We recommend keeping most meetings between a few hours and a full week in length. When possible, try to wrap up meetings before weekends and holidays. Otherwise, people might forget what they were doing and talking about by the time they're back.
6. Give everyone a chance to speak
Real time communication can be hard for non-native speakers, quieter personalities, and remote-only employees. But with async meetings, you can give everyone a chance to share their opinion in a low-key environment. This gives you more valuable opinions and points of view than a synchronous meeting does.

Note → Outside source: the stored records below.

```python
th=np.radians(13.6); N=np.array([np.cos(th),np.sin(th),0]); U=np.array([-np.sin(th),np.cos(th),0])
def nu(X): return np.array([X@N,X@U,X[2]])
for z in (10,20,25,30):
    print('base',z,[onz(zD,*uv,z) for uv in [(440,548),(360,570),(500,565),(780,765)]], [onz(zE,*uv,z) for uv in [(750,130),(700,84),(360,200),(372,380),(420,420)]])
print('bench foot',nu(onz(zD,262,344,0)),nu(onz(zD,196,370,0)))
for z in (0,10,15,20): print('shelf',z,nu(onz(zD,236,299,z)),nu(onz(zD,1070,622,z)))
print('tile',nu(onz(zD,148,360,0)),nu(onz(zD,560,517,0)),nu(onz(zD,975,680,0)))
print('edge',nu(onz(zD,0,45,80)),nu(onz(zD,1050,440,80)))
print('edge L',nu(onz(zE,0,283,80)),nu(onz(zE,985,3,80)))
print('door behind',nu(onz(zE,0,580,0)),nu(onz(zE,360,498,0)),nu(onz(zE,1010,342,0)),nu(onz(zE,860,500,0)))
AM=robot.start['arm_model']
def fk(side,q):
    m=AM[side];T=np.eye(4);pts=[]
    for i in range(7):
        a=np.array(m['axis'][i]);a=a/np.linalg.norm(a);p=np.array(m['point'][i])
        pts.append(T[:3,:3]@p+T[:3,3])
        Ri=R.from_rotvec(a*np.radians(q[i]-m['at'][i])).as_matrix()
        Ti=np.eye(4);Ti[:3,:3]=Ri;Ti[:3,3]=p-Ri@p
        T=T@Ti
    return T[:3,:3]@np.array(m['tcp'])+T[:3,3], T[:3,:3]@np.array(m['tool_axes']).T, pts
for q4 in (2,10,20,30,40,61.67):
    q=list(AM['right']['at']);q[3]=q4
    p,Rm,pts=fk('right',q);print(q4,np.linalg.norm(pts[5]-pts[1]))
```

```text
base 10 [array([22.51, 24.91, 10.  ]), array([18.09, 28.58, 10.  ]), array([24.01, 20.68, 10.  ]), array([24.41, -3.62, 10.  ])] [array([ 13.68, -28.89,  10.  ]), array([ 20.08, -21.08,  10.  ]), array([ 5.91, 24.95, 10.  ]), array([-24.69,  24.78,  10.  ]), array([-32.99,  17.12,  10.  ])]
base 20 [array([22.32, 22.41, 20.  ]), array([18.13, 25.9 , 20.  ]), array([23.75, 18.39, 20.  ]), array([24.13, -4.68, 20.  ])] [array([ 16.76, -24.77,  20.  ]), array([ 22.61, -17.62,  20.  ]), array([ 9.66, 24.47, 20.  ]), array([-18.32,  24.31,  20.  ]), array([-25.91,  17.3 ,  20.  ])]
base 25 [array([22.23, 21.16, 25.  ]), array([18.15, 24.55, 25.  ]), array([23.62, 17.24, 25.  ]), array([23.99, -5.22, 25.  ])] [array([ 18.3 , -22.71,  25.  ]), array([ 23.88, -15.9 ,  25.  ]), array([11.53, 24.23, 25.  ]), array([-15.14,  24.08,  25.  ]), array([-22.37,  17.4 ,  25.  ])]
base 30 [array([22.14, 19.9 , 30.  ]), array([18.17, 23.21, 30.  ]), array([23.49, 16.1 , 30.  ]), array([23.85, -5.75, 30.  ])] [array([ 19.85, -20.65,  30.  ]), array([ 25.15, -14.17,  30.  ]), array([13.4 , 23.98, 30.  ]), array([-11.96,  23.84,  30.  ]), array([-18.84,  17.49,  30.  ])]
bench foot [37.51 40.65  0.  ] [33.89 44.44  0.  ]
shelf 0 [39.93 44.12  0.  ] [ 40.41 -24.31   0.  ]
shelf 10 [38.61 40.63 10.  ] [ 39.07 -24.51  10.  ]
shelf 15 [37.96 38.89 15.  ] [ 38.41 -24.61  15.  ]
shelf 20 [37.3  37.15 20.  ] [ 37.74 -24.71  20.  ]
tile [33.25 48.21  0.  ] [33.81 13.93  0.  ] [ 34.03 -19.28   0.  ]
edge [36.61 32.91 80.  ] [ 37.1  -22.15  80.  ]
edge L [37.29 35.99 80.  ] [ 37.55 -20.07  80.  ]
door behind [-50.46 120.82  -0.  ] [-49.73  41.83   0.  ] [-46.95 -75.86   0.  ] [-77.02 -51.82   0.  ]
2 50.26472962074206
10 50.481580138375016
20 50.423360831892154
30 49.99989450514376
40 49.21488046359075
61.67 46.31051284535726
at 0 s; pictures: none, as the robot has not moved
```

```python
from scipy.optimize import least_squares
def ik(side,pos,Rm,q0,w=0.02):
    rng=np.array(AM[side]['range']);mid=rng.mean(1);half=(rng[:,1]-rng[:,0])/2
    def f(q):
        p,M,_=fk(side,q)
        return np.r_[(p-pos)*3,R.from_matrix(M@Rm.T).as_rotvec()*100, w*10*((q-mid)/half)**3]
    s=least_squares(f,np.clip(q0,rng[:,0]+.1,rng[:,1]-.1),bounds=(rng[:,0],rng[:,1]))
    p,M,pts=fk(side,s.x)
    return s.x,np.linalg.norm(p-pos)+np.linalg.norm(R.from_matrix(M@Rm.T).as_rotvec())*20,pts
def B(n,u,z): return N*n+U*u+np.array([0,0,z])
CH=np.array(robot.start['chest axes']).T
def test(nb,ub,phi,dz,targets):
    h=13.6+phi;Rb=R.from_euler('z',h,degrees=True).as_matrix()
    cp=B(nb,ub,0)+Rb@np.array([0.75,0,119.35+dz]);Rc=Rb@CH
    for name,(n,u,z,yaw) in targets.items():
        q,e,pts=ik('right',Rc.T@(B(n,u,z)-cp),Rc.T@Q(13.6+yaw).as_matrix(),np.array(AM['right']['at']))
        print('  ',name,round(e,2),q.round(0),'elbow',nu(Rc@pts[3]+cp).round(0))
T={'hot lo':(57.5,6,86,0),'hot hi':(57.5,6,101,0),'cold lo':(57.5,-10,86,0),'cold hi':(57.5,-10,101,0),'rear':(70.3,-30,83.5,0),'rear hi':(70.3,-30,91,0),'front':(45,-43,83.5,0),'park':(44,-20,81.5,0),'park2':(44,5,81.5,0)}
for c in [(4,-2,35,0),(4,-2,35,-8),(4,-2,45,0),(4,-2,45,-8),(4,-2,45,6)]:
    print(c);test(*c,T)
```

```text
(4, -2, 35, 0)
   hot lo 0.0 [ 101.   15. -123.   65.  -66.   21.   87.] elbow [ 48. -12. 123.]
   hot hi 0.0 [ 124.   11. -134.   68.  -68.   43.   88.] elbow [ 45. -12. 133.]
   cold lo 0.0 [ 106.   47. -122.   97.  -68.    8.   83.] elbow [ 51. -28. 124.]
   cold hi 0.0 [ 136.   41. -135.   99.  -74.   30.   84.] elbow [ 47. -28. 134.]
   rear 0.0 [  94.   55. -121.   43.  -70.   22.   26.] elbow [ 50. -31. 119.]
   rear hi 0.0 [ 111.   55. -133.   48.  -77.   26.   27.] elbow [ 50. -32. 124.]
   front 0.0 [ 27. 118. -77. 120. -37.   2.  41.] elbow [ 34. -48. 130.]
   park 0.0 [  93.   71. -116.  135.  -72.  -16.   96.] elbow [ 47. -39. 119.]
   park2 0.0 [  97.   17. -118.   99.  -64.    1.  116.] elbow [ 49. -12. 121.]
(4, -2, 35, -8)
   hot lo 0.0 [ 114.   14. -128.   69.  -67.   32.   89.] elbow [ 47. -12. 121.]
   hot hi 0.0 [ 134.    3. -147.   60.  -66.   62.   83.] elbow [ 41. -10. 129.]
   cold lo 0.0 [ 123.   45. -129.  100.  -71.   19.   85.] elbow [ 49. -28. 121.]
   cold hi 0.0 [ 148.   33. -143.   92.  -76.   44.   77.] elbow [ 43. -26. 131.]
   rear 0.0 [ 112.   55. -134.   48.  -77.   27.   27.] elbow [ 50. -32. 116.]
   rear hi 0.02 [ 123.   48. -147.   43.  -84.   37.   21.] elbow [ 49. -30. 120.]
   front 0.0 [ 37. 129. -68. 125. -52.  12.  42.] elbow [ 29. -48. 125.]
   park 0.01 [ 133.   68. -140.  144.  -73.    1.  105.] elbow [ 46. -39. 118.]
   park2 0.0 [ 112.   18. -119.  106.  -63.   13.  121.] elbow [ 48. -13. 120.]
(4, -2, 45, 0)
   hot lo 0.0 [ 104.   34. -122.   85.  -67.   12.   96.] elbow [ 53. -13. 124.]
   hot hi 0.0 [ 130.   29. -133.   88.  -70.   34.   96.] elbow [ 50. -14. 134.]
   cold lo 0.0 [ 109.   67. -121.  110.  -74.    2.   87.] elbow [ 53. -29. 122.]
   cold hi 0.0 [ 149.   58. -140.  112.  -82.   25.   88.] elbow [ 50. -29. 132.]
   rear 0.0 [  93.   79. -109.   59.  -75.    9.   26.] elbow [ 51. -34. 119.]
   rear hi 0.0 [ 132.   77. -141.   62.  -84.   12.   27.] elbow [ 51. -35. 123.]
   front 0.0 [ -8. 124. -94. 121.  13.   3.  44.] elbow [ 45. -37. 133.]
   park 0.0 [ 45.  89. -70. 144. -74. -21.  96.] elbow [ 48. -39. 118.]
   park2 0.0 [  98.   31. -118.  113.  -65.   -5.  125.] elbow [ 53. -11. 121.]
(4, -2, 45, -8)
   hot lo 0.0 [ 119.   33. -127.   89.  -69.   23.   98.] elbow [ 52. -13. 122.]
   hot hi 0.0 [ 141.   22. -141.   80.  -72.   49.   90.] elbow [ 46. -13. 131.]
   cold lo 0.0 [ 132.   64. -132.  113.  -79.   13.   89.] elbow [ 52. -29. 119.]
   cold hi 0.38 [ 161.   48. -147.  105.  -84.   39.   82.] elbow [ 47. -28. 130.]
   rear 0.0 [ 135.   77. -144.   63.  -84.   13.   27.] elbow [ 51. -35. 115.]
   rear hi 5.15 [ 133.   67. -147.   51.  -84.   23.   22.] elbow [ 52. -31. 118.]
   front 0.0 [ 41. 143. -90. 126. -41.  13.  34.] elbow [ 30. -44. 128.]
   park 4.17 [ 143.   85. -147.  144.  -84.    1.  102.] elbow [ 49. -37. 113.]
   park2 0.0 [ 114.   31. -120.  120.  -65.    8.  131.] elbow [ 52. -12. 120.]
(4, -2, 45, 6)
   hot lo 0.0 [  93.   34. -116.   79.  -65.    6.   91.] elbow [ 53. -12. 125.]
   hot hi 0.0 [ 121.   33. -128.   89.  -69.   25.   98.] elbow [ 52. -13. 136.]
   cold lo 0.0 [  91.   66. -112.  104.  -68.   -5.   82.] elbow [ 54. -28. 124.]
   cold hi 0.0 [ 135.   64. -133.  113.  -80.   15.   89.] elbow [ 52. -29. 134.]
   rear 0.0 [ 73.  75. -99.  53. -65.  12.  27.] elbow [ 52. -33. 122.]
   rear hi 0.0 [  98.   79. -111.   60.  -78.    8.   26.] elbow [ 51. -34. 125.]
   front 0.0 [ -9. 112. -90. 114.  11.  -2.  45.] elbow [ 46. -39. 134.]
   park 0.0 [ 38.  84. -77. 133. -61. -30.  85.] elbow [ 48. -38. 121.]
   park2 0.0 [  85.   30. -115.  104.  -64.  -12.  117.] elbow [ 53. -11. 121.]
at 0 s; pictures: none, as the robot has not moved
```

One way to get everyone talking is to ask people what they think. Another is to make responses mandatory, i.e. meetings don't end before every team member shares a response, opinion, proposed course of action, etc.
7. Use sync meetings together with async ones
Synchronous meetings still have their uses. Internally, they keep teams connected and prevent isolation. They are also good for fast-paced activities like brainstorming, problem-solving, and big decisions.
Externally, synchronous meetings are good for important sales calls; live Q&A sessions; real-time screen-sharing.
8. Give team members an easy way to record videos
Recording videos is the main way to hold asynchronous meetings. It's important you give team members an easy way to make them.
One solution is to use Sendspark: a light, secure video recording app. Sendspark runs as a Chrome extension, so team members can use it without installing any new apps. Sendspark makes it easy to record, upload, and share videos and screen recordings and is available 100% free here.
Async meetings are a powerful way to communicate internally and externally in the new normal. They save time, make communications clearer, and help teams preserve sanity.
You should still use sync communication for some meetings. But most of the time, async is the better option. Use the best practices on this page to make the most of it.